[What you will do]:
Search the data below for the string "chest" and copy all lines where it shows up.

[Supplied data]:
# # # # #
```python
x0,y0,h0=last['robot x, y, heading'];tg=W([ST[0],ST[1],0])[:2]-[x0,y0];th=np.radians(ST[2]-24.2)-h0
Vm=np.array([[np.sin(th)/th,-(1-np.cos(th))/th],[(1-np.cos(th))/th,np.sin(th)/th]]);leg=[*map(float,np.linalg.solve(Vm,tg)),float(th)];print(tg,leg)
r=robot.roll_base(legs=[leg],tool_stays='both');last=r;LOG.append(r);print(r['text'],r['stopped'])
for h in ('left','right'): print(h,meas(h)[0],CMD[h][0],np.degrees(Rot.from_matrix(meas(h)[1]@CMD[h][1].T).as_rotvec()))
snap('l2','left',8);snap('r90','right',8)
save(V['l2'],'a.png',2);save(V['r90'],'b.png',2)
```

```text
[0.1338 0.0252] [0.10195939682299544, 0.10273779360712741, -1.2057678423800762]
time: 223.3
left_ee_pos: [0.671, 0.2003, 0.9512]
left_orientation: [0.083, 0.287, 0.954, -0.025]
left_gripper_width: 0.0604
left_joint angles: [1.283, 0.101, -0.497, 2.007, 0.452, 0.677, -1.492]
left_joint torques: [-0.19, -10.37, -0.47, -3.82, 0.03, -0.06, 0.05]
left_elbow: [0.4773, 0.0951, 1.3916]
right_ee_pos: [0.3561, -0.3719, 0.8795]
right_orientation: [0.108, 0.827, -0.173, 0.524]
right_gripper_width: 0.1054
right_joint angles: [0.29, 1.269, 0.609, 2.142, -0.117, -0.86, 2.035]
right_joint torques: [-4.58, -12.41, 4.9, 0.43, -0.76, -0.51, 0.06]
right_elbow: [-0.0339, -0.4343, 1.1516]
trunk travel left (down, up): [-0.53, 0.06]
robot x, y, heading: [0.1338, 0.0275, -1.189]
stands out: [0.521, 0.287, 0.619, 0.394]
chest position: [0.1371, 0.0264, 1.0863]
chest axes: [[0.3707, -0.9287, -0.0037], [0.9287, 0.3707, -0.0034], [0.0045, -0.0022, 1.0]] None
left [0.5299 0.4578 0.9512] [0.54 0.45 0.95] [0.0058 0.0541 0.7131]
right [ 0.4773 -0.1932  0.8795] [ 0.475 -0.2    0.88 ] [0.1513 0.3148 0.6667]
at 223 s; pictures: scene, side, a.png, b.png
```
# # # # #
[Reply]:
chest position: [0.1371, 0.0264, 1.0863]
chest axes: [[0.3707, -0.9287, -0.0037], [0.9287, 0.3707, -0.0034], [0.0045, -0.0022, 1.0]] None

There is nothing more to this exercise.